In 1954, in an article in Flight magazine by Walter Neumark, it was predicted that in the near-future a glider pilot would be „able to launch himself by running over the edge of a cliff or down a slope … whether on a rock-climbing holiday in Skye or ski-ing in the Alps.”
And indeed this future was around the corner.

Jalbert parafoil is one of the early paragliders

DOMINA JALBERT INVENTS THE RAM-AIR PARACHUTE

The solution came with the invention of the ram-air parachute. Also known as the parafoil, it changed everything. Developed by Domina Jalbert in 1963, the ram-air parachute altered the shape of the chute from round to rectangular. The parachute — called a wing or sail — was broken up into cells with an open leading edge and a closed trailing edge inflating the paraglider by the air flow. As the sail caught the wind, air would „ram“ into these cells, filling up or inflating the sail. The shape allowed the wing to glide or float rather than immediately descend, as a traditional parachute would. The ram air paraglider was patented on the on January 10, 1963 under US Patent number 3131894. He improved further on his design and in 1964, he filed a patent titled „Multi-cell Wing Type Aerial Device“ This would become key to paragliding, sky diving, powered paragliding, landboarding, kite surfing and cargo-ship kite tugging.
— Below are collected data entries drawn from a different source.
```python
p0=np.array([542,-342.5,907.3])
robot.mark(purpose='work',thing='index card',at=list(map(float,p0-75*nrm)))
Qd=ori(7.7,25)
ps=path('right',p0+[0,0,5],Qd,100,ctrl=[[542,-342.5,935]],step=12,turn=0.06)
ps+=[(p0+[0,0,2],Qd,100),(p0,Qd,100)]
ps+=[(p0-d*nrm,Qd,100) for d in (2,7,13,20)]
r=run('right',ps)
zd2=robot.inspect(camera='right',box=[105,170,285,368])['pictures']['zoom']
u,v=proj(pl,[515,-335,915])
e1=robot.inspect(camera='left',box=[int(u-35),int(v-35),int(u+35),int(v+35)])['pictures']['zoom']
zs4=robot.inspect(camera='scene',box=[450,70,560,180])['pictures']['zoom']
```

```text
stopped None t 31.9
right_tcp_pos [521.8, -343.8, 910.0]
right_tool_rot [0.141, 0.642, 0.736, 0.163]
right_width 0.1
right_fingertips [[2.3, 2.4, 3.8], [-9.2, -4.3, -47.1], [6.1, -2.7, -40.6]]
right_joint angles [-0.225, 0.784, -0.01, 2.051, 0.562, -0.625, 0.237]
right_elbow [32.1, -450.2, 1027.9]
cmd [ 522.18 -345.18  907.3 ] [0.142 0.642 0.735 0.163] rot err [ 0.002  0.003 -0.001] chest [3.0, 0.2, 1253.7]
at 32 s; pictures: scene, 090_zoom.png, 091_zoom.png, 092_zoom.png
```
history of paragliding different wing models

THE WORD PARAGLIDING IS COINED IN 1985

In the mid sixties David Barish was developing the „sail wing“ (single-surface wing) for recovery of NASA space capsules and they used slope soaring as a way of testing out their Sail Wing.” After tests on Hunter Mountain, New York, in September 1965, he went on to promote slope soaring as a summer activity for ski resorts, which was a first try at commercialising the new sport of parasailing.
In the UK Walter Neumark wrote the book ‘Operating Procedures for Ascending Parachutes’, and in 1973 he and a group of enthusiasts with a passion for tow-launching PCs and ram-air parachutes broke away from the British Parachute Association to form the British Association of Parascending Clubs (which later became the British Hang Gliding and Paragliding Association).
Patrick Gilligan (Canada) and Bertrand Dubuis (Switzerland) wrote the first flight manual, The Paragliding Manual in 1985, coining the word paragliding.

PARAGLIDING AND PARAPENTE

All these developments from around the world were combined in June 1978 by three French friends, Jean-Claude Bétemps, André Bohn and Gérard Bosson. , from Mieussy, Haute-Savoie, France. After inspiration from an article on slope soaring in the Parachute Manual magazine by parachutist and publisher Dan Poynter, they calculated that on a suitable slope, a „square“ ram-air parachute could be inflated by running down the slope. After being ‘sure’ their calculations were correct Bétemps launched himself from Pointe du Pertuiset, in Mieussy (France), and flew for over 100m. His friend Bohn followed him and glided down to the football pitch in the valley 1000 metres below. With these experimenting flights, gliding over a slope, the friends invented „Parapente“ (pente being French for „slope“). A new sport was born.

THE EMERGENCE OF PARAGLIDING AS A SPORT

These experimental flights in Mieussy, France are considered the beginning of modern paragliding as we know it. They are the starting point of paragliding as a sport and hobby activity.

Ever since then paragliding equipment has evolved a lot, with more complicated suspension and steering systems and ever lighter and more technical materials used. Nonetheless all contemporary paragliding wings are based on Jalbert’s original design and can be traced back to three friends in France gliding over a slope!

It is thanks to them we can enjoy this amazing activity and fly through the stunning Interlaken skies like a boss!!